Un periodista en los enigmas de Wuhan
La primera página está escrita. Pero no hay letras para seguir leyendo, sin saber antes la verdad en Wuhan: «Tu quoque, fili mi?»
El periodismo siempre ha preguntado por la memoria proustiana que erige el tiempo en los momentos en los cuales la historia es odisea y testimonio en la antología de la libertad. Caligrafiaba Francisco Zarco en el recuadro de los instantes, enmarcados en el prontuario de las palabras, que cincelan la prosa entre Larra y Umbral: «La prensa no solo es el arma más poderosa contra la tiranía y el despotismo, sino el instrumento más eficaz y más activo del progreso y de la civilización». Por ello mismo, fulge como catilinaria ciceroniana, la cual se hace unánime en las avenidas del mundo, el enunciado que se pronuncia como un enigma que busca la respuesta: ¿Qué ha sucedido en el Instituto de Virología de Wuhan, con el nivel P4 de seguridad? Las tesis y teorías, al respecto, son legítimas, en tanto en cuanto su finalidad sea la verdad y no la mentira, al servicio de espurios intereses. ¿Dónde está, pues, la raíz de la propagación de la COVID-19? ¿En el propio laboratorio, más que en el mercado de Wuhan? Sin descartar la génesiis artificial del virus, como algunos estudios demuestran, todo apunta a que la clave está en un fallo humano. Razón, de más, para que una comisión internacional, constituida por los científicos y técnicos más prestigiosos, haga una inspección rigurosa que descifre el jeroglífico de una incógnita, con el propósito de que la lámpara se encienda y la luz asome por los miradores de oriente. Si el monólogo del régimen chino no da lugar al diálogo, la dictadura del silencio será la aliada cómplice de la cobardía. El periodismo tiene que desvelar los secretos que se ocultan. En caso contrario, Wuhan será una de las peores manipulaciones de la historia, la cual acechará, lenta y breve, con la máscara de su agonía.

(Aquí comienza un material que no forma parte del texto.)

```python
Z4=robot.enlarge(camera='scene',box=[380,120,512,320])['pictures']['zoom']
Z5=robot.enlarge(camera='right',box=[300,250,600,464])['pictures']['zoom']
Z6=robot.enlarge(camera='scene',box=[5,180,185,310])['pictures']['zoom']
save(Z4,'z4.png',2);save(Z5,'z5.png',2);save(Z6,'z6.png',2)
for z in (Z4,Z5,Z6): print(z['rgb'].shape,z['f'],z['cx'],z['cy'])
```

El respeto a los más de doscientos mil muertos nunca podrá ser olvido, sino voz y honra en las estrofas manriqueñas de un llanto infinito, que solo puede consolar el florilegio indeleble del periodismo, que no se deja amedrentar por Xi Jinping o el doctor No, Trump o Putin. Un virus, letal y destructivo, como ningún otro, se ha propagado por las cuatro esquinas de los puntos cardinales con alevosía y nocturnidad. El diario británico The Sun, en una exclusiva, que publicó el miércoles, 29, titula: LAB SCANDAL WUHAN. Y manifiesta que han sido eliminadas unas sorprendentes fotografías que demuestran cómo algunos científicos chinos, cuando entraron en las cuevas de Kunming, provincia de Yunnan, con el objetivo de recoger muestras de hisopos fecales de murciélago, no llevaban ni siquiera guantes. Alguno de ellos admitió que llegó a tener contacto con orina y sangre del mamífero volador. Si las fotografías se rescatan, la sospecha será como una daga que permanece y queda, a modo de un cuchillo que desgarra la esperanza y corta la respiración. Bob Woodward no es ya periodista del Washington Post, pero los enigmas del Instituto de Virología de Wuhan reclaman un periodismo como el de aquel Watergate, que acabó con Nixon. Los hexámetros de una duda cartesiana son fugitivos de las horas, las cuales espían los tictacs de las madrugadas, que lindan con los segundos interminables de una metamorfosis kafkiana o joyceana. La semántica de Jonathan Franzen no se rinde al infierno de los cobardes, puesto que espera, impaciente, en su prosa de estirpe y compromiso, hasta preguntarse, una vez y otra: ¿Quiénes han traído la COVID-19 al mundo? No se trata de una película de terror, sino de una novela del género, llevada al cine por el oscuro tráiler de un centro virológico, que asombra y sorprende por ser un semillero de las cepas más expuestas de la historia de la Humanidad, en un número que sobrepasa las mil quinientas.
Alguien ha errado en Wuhan y puede haber iniciado una pandemia, en la que un patógeno asesina y mata. El mundo no entiende lo que está pasando. La propaganda de las versiones oficiales es una octavilla y panfleto ágrafo, tal es lo que revela. Arribistas y truhanes, pillos y bribones, granujas y rufianes se disfrazan de títeres. Quienes se venden por un puñado de euros también traicionan a Dios y a su madre. Sin haber sido siquiera actores de doblaje en La muerte tenía un precio, se consideran mejores intérpretes que Clint Eastwood y Lee Van Cleef. Al declinar el día, Caín sigue matando a Abel. La primera página está escrita. Pero no hay letras para seguir leyendo, sin saber antes la verdad en Wuhan: «Tu quoque, fili mi?».